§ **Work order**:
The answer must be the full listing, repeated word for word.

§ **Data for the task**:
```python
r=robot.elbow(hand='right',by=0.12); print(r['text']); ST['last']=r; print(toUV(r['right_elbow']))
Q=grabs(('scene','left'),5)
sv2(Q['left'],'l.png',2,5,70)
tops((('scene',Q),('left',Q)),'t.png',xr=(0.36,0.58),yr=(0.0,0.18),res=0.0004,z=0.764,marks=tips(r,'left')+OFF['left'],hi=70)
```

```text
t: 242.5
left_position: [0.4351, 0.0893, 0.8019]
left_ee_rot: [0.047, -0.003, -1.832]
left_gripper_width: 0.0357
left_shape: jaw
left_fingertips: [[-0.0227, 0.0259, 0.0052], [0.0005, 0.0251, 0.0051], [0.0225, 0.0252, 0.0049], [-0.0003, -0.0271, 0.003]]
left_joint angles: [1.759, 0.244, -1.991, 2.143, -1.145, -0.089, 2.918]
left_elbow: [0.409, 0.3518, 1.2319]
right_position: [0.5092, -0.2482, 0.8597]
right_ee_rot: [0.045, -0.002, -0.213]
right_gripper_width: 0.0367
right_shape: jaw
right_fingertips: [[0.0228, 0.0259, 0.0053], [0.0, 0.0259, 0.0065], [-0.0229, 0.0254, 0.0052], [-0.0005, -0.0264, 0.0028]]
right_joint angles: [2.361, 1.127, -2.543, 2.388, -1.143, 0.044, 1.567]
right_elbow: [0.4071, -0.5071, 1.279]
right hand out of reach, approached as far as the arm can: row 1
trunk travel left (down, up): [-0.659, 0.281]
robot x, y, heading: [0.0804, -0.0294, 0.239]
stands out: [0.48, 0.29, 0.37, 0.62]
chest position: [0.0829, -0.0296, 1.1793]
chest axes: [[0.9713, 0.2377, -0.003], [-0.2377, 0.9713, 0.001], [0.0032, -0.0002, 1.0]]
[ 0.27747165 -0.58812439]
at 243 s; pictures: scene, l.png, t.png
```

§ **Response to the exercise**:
```python
r=robot.elbow(hand='right',by=0.12); print(r['text']); ST['last']=r; print(toUV(r['right_elbow']))
Q=grabs(('scene','left'),5)
sv2(Q['left'],'l.png',2,5,70)
tops((('scene',Q),('left',Q)),'t.png',xr=(0.36,0.58),yr=(0.0,0.18),res=0.0004,z=0.764,marks=tips(r,'left')+OFF['left'],hi=70)
```

```text
t: 242.5
left_position: [0.4351, 0.0893, 0.8019]
left_ee_rot: [0.047, -0.003, -1.832]
left_gripper_width: 0.0357
left_shape: jaw
left_fingertips: [[-0.0227, 0.0259, 0.0052], [0.0005, 0.0251, 0.0051], [0.0225, 0.0252, 0.0049], [-0.0003, -0.0271, 0.003]]
left_joint angles: [1.759, 0.244, -1.991, 2.143, -1.145, -0.089, 2.918]
left_elbow: [0.409, 0.3518, 1.2319]
right_position: [0.5092, -0.2482, 0.8597]
right_ee_rot: [0.045, -0.002, -0.213]
right_gripper_width: 0.0367
right_shape: jaw
right_fingertips: [[0.0228, 0.0259, 0.0053], [0.0, 0.0259, 0.0065], [-0.0229, 0.0254, 0.0052], [-0.0005, -0.0264, 0.0028]]
right_joint angles: [2.361, 1.127, -2.543, 2.388, -1.143, 0.044, 1.567]
right_elbow: [0.4071, -0.5071, 1.279]
right hand out of reach, approached as far as the arm can: row 1
trunk travel left (down, up): [-0.659, 0.281]
robot x, y, heading: [0.0804, -0.0294, 0.239]
stands out: [0.48, 0.29, 0.37, 0.62]
chest position: [0.0829, -0.0296, 1.1793]
chest axes: [[0.9713, 0.2377, -0.003], [-0.2377, 0.9713, 0.001], [0.0032, -0.0002, 1.0]]
[ 0.27747165 -0.58812439]
at 243 s; pictures: scene, l.png, t.png
```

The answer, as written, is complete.